Nach der Pause jedoch spielte Weller so, als sei die Wunschliste wieder aufgetaucht und er nun in der Pflicht, auch seinem Team alle Wünsche zu erfüllen. „Das Ergebnis hat sich für mich zur Halbzeit schlechter angefühlt, als es eigentlich war“, sagte Weller, „ich habe versucht, die erste Hälfte aus dem Kopf zu streichen und Vollgas zu geben. Zum Glück sind wir als Team ruhig geblieben und haben uns diesen Sieg erkämpft.“ In der Tat ist es eine für einen Aufsteiger nicht selbstverständliche Qualität, nach Negativerlebnissen den Kopf weder zu verlieren noch in den Sand zu stecken, sondern bei sich zu bleiben.

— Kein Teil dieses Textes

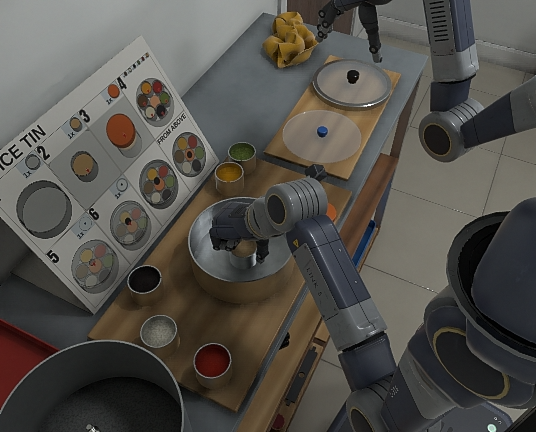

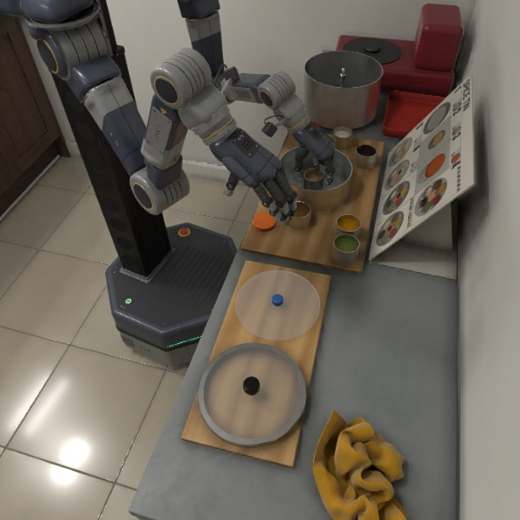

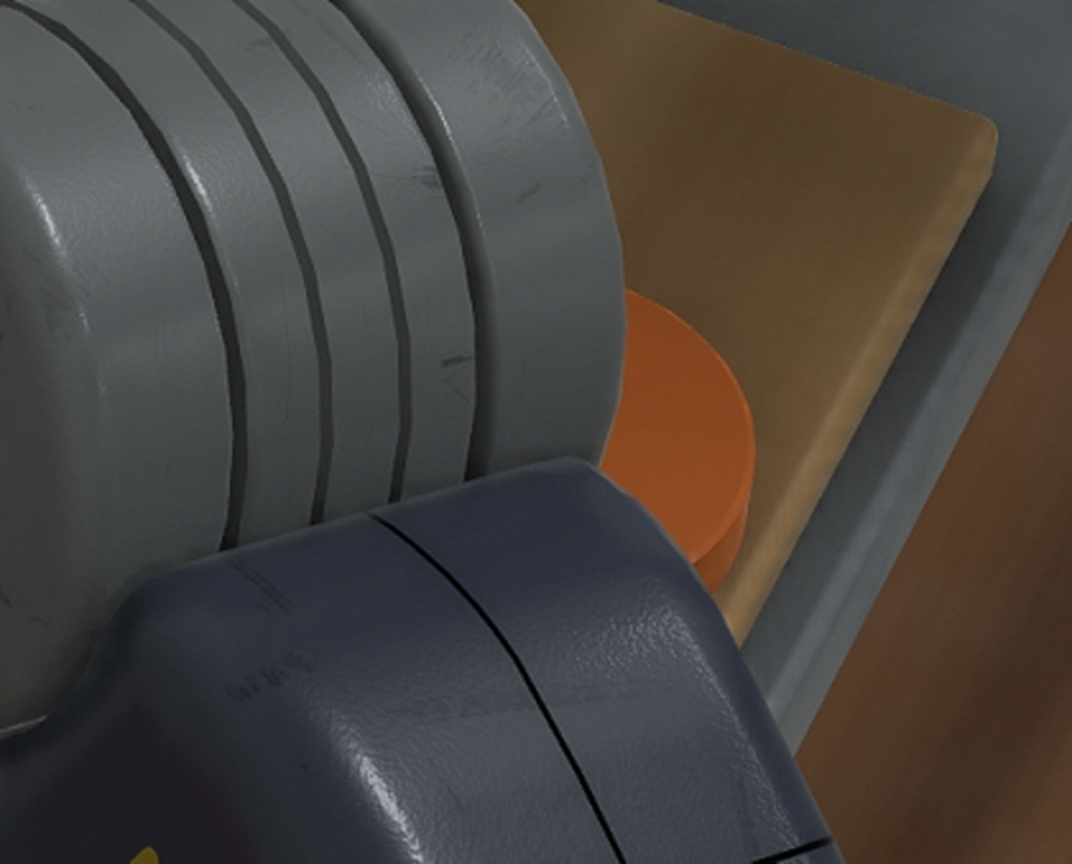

Entspannte Herangehensweise gegen SC Magdeburg
Nur dann ist es auch möglich, schwächere Leistungen von Führungsspielern zu kompensieren wie am Sonnabend die von Linksaußen Casper Mortensen. Der 32 Jahre alte Däne war zwar mit fünf Toren (vier Siebenmeter) bester Werfer, übertrieb es aber in der zweiten Hälfte mit seinen Zaubertricks und vergab viel zu viele Chancen, was Jansen damit erklärte, dass Mortensens Eltern in der Halle waren. „Er wollte zu viel und hat überpaced.“
Die schönste Bescherung vor dem Fest möchte der HSVH nun am Tag vor dem Heiligen Abend (19.05 Uhr/Sky) dem SC Magdeburg bereiten. Beim verlustpunktfreien Herbstmeister erwartet niemand einen Sieg, „da haben wir gar keinen Druck, können alles reinschmeißen und sehen, was geht“, sagte Jansen. Dass einiges geht in dieser Saison, das hat sein Team nun mehrfach bewiesen.

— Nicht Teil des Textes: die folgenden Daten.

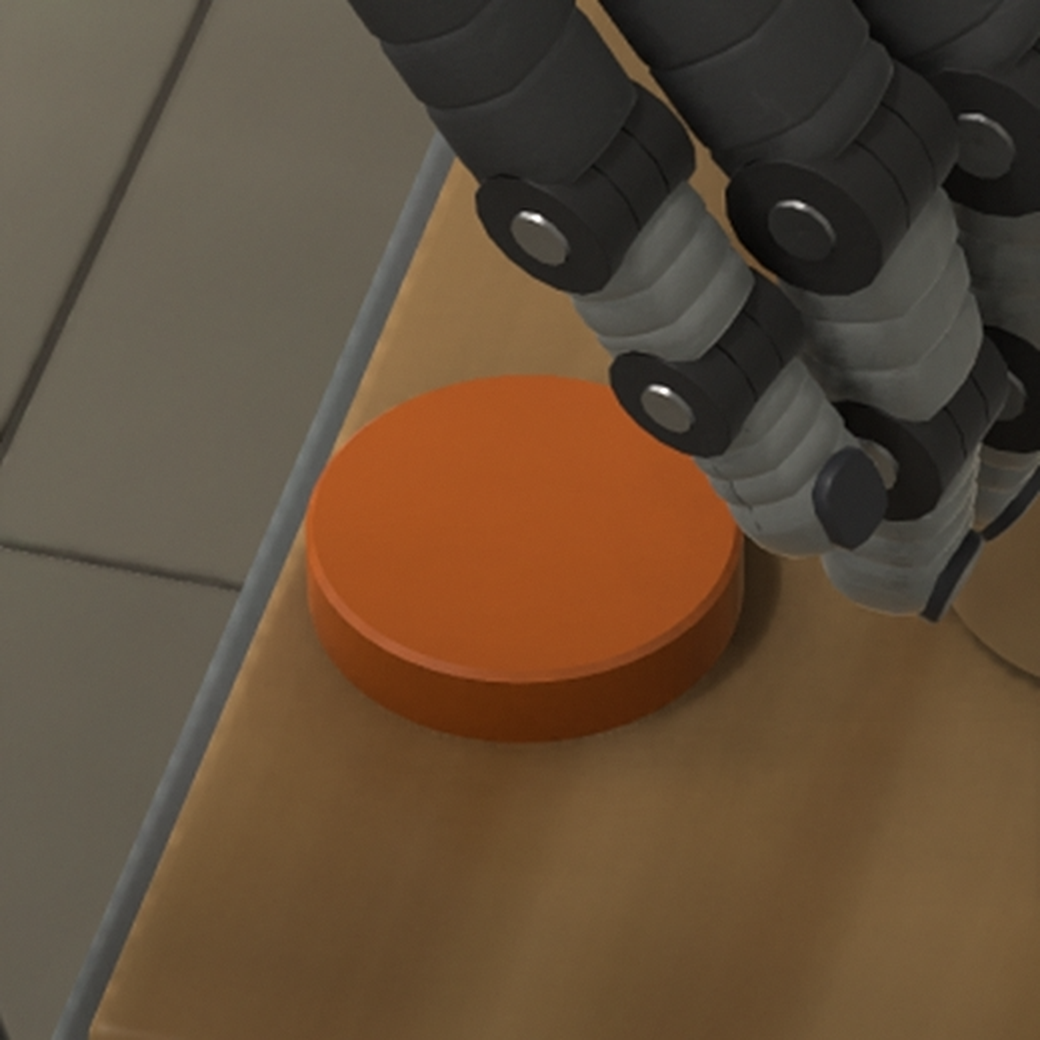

Tore HSVH: Mortensen 5/4 Siebenmeter, Weller, Forstbauer, Andersen, Späth je 3, Wullenweber, Bauer je 2, Tissier, Schimmelbauer, Bergemann, Valiullin je 1. Tore Hannover: J. Hansen 7/1, Mävers 6, Brozovic, Feise, Martinovic, Pevnov je 2, Büchner, Cehte je 1. Strafminuten: 6/8. Schiedsrichter: Baumgart (Altenheim)/Wild (Elgersweiher). Zuschauer: 3256.